Increased occurrences in climate-focused finance: Exploring the surge in 'whale' investments
In a significant development for the global climate finance landscape, the 2024 State of Blended Finance report by Convergence reveals a surge in deal volumes and financing for climate-focused investments. The report highlights a trend of steady growth, with a record-breaking 123 deals closing in 2024, totalling nearly $18 billion in financing.
However, while the growth is promising, there is a need for greater accountability and impact measurement. Over 30% of mega-deals (those over $1 billion) failed to meet impact targets, indicating a growing emphasis on embedding SMART impact targets, outcome-based financing mechanisms, and transparent impact reporting in blended finance transactions.
The report, authored by Ayesha Bery, associate director at Convergence, also notes a shift towards larger deals in climate blended finance. The median deal size rose from $38 million between 2020 and 2023 to $65 million in 2024. This trend is driven by private investor interest in climate blended finance, with the scale of whale deals being a key factor in their appeal to institutional investors.
Notably, all whale transactions in 2024 were climate-focused. Major investors such as CDPQ, GIC, Prudential, Temasek, and others joined the Catalytic Transition Fund (CTF), announced by Brookfield Asset Management at COP28, leading to an initial close of $2.4 billion.
The upward trajectory of deal sizes in climate blended finance reflects a structural shift towards fewer and larger investment vehicles. Whale deals, accounting for 27% of the blended finance market's total financing over the past three years, have been a key characteristic of this trend.
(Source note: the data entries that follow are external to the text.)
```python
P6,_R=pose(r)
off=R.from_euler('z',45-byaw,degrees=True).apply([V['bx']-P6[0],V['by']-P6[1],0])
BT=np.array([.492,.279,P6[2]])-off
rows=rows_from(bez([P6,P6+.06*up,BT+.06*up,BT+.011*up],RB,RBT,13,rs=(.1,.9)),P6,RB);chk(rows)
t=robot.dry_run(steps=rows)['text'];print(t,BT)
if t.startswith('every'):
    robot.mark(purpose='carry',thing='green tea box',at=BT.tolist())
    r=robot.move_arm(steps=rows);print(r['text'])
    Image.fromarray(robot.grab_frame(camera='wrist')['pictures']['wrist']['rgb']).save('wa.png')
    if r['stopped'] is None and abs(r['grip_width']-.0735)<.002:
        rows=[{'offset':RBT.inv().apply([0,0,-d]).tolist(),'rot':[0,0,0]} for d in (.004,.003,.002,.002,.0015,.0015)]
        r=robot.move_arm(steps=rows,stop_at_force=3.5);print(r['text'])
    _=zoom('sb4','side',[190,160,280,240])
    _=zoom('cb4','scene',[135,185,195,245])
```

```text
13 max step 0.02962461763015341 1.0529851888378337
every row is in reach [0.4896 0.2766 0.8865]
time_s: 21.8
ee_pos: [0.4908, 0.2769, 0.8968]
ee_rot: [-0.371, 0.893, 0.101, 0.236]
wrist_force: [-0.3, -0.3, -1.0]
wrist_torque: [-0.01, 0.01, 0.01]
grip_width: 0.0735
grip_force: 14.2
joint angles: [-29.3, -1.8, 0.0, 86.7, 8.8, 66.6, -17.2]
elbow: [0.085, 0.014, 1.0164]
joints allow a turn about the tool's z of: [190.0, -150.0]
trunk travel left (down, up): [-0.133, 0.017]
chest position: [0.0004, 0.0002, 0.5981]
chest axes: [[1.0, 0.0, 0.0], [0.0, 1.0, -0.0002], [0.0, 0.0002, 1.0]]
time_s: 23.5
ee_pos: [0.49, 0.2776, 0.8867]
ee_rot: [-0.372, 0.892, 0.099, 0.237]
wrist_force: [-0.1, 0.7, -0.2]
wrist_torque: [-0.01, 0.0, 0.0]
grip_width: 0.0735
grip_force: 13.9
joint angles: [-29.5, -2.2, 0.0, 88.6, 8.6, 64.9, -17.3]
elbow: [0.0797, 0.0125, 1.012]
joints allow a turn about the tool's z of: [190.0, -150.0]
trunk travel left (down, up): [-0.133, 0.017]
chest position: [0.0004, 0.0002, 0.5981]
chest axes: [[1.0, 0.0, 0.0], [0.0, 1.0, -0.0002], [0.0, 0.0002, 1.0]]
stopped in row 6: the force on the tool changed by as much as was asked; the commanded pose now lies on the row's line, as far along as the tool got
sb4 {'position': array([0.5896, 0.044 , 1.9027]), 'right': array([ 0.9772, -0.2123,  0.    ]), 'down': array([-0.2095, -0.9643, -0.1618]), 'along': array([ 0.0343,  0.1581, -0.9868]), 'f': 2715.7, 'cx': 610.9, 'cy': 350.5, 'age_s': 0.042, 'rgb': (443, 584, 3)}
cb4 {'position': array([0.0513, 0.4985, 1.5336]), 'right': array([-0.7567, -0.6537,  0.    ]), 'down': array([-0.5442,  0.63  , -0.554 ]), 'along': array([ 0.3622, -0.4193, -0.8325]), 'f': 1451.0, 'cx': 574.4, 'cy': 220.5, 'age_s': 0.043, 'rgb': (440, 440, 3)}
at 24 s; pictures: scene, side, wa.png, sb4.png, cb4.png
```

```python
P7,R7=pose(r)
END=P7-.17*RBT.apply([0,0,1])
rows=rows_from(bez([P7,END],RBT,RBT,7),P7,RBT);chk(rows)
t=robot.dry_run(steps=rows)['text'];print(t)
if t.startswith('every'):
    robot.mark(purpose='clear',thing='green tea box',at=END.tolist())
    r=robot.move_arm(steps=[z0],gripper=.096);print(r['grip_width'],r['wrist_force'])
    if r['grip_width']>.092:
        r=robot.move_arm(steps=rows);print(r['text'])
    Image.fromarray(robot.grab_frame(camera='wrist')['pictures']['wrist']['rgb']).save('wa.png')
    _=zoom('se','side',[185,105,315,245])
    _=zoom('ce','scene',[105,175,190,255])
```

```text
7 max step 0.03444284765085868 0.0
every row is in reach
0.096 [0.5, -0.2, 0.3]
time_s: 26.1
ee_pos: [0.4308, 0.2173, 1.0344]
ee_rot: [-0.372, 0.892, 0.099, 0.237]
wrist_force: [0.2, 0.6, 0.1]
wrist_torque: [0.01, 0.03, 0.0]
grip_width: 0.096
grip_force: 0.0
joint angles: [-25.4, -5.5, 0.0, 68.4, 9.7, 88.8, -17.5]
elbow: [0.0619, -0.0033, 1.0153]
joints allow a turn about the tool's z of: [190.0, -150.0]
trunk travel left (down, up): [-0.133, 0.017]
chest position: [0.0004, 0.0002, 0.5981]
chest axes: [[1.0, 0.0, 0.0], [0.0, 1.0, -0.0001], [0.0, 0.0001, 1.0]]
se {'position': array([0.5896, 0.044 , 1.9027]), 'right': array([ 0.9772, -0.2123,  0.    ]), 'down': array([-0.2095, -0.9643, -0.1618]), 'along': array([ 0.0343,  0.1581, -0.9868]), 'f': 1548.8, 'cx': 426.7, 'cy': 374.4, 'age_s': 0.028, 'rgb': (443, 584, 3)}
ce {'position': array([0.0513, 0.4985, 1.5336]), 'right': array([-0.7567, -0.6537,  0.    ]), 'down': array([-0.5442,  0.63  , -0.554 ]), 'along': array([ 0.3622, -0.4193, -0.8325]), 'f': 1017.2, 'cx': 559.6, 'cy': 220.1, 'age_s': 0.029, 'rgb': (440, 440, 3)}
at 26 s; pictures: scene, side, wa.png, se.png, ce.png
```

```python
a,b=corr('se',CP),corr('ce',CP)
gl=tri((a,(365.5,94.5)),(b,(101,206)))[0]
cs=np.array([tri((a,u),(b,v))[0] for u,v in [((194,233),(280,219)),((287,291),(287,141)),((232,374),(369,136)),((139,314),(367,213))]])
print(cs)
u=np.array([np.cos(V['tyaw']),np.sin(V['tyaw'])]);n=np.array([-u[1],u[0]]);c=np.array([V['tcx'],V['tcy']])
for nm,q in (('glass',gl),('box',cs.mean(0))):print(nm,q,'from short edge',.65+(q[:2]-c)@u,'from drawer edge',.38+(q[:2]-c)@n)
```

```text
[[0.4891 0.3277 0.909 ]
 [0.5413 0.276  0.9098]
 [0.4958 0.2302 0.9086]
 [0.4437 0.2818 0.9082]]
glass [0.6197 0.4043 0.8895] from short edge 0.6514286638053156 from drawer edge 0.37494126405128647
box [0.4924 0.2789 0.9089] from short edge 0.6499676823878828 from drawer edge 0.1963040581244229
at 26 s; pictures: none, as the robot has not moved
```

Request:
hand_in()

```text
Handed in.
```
The Convergence report suggests growing conviction within institutional investor circles over the role of blended finance funds in meeting climate solutions targets. However, it also acknowledges the challenges faced in 2024, such as regulatory headwinds from Washington and the impacts of cuts to ODA and the dismantling of USAID, which are not reflected in the report's findings.
Joan Larrea, CEO of Convergence, emphasises that the report offers a critical snapshot of the period before and will be the year against which the future will be benchmarked. The rising popularity of whale deals indicates investor confidence in the risk-return opportunity on offer in blended finance.
Large funds in blended finance provide benefits such as larger ticket sizes, ease of scaling and replication, and a diverse portfolio, thereby reducing risk. As we move forward, it is crucial to maintain this momentum while ensuring that larger deals deliver meaningful climate and development outcomes.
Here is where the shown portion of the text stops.